Well, thank goodness for that. How ridiculous would that be?

No, wait, how ridiculous is this whole idea? I mean, I understand the concept of exhaustively mining any inspiration you can from the likes of ancient mediocre TV shows (21 Jump Street, The A-Team, The Smurfs) and popular video games (Mortal Kombat, Prince of Persia, Resident Evil, Need for Speed, etc, etc.). After all, if you’re gonna spend a hundred gazillion dollars on creating the next box office blockbuster, then you’d better have something big to pull in the audience. Something other than gigantic headache-inducing 3-D images and sound loud enough to set ears to bleeding in the next county over, that is. But Tetris?

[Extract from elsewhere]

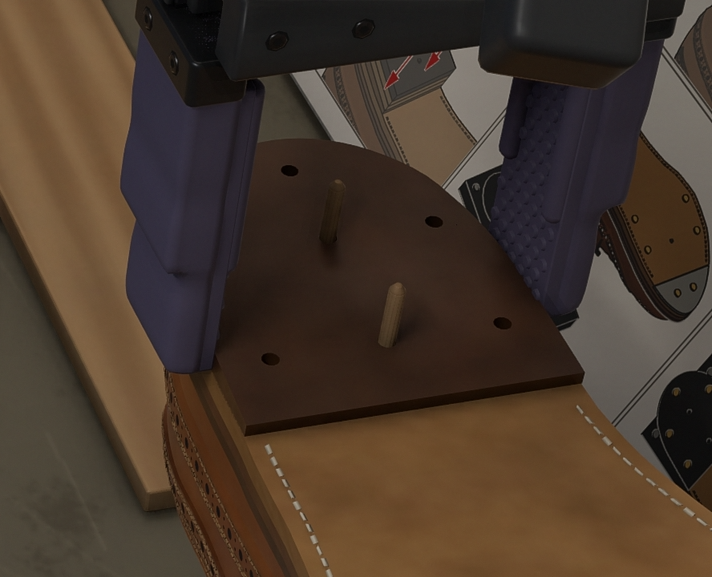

OK, I didn’t want to give this away, but it’s become rather obvious at this point: They’re plumb out of ideas out there in movieland. Not many people know this, but I heard from a reliable source that Hollywood’s venerated vault of creative ideas has pretty much been picked clean. You knew about that vault, right? Oh yeah, it was packed with bold script concepts and inventive snippets of dialogue way back in the 1940’s when Hollywood had these people they used to call “screenwriters.”

I was starting to worry that things were getting a little thin when the most the moviemakers could get excited about were things like the whisper of yet another Star Wars picture and the latest Fast & Furious sequel (what’s it up to, 25 now?), but a Tetris movie confirms my worst fears. There’s nothing left in the old vault but a thin covering of dust and the faint wisp of an unknown magical substance that used to fill West Coast sound stages. What was that called again? Oh yeah, “imagination.”

“What you [will] see in Tetris is the teeny tip of an iceberg that has intergalactic significance,” Mr. Kasanoff said.

You keep it up Kas, someone might believe. Next thing you know they’ll be announcing the upcoming movies based on Peeps marshmallow candy or Disneyland’s “It’s a Small World” ride.

Ooops. That’s right, they announced those pics this past April.